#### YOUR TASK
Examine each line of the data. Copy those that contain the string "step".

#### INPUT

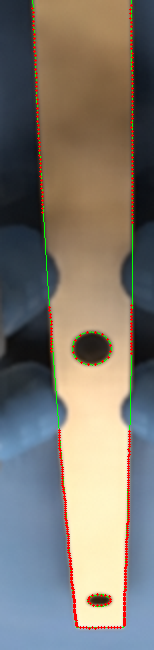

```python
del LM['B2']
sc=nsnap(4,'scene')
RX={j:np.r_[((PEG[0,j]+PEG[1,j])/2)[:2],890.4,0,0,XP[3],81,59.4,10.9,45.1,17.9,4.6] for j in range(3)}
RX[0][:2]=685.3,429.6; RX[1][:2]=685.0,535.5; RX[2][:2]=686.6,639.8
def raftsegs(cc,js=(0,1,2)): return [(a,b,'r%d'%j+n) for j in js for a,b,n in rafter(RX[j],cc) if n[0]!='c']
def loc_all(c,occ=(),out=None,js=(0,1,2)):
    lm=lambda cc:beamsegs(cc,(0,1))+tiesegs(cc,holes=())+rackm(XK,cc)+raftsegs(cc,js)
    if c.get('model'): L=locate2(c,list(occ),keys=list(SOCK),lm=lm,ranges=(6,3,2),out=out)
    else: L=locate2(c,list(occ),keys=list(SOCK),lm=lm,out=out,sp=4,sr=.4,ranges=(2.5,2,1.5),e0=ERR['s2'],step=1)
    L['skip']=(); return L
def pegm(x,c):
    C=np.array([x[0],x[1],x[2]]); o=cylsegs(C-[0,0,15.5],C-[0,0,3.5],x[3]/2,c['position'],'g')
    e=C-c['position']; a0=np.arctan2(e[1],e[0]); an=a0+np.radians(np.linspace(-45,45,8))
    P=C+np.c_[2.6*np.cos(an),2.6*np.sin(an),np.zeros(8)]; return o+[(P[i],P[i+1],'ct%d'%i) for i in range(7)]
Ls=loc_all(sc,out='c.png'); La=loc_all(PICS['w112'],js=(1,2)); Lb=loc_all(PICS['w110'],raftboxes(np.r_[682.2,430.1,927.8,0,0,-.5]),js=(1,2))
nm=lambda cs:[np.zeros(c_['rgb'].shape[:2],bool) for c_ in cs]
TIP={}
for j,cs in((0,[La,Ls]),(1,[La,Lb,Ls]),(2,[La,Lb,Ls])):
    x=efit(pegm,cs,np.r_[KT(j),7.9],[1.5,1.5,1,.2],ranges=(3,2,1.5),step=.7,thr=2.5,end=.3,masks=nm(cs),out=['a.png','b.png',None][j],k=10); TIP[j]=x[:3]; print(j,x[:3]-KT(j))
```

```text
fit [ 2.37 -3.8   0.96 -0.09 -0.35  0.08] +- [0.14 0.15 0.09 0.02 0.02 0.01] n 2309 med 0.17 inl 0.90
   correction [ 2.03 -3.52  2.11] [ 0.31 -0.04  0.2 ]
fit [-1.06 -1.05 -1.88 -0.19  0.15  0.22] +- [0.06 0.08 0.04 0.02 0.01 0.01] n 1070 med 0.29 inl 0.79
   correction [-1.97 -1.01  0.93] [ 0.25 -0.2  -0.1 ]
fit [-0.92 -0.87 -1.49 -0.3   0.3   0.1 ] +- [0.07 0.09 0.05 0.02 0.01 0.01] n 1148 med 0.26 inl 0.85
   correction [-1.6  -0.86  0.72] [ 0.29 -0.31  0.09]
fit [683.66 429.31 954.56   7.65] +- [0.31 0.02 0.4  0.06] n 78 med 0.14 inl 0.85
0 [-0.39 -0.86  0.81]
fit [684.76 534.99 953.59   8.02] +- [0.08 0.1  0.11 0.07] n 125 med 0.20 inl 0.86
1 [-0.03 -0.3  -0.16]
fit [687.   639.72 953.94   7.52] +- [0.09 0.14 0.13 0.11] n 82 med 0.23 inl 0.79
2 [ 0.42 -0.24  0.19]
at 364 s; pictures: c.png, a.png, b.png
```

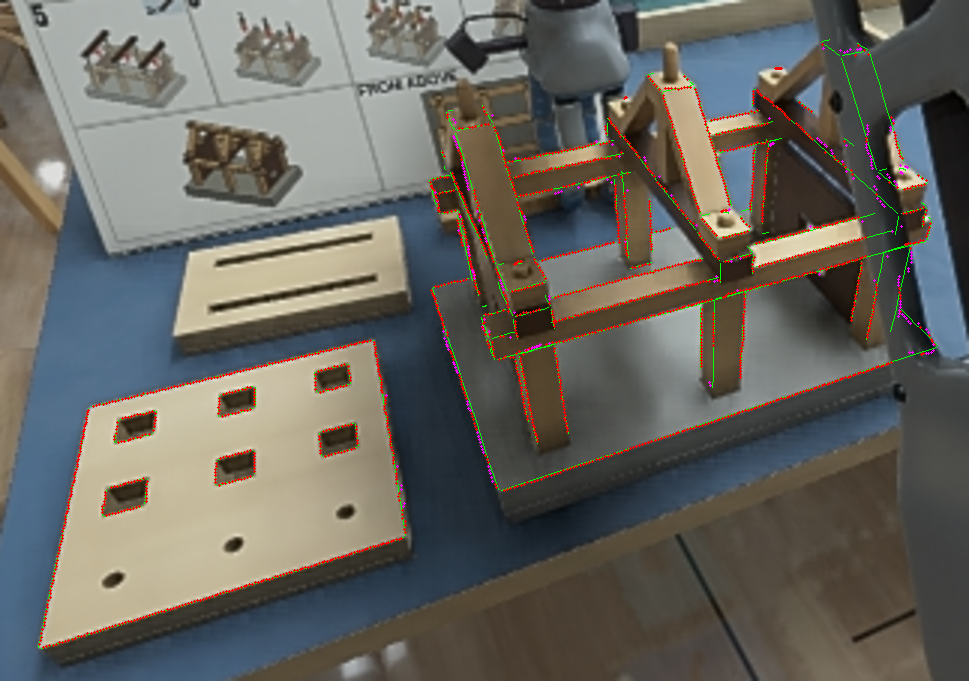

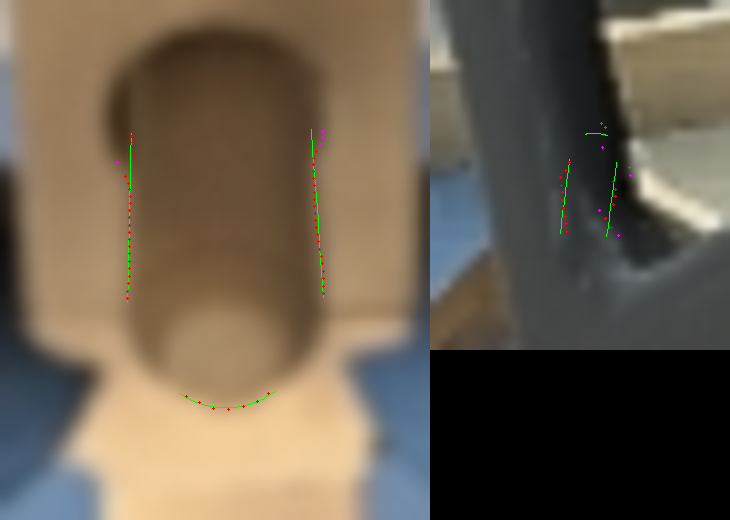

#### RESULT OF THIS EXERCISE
    else: L=locate2(c,list(occ),keys=list(SOCK),lm=lm,out=out,sp=4,sr=.4,ranges=(2.5,2,1.5),e0=ERR['s2'],step=1)
    x=efit(pegm,cs,np.r_[KT(j),7.9],[1.5,1.5,1,.2],ranges=(3,2,1.5),step=.7,thr=2.5,end=.3,masks=nm(cs),out=['a.png','b.png',None][j],k=10); TIP[j]=x[:3]; print(j,x[:3]-KT(j))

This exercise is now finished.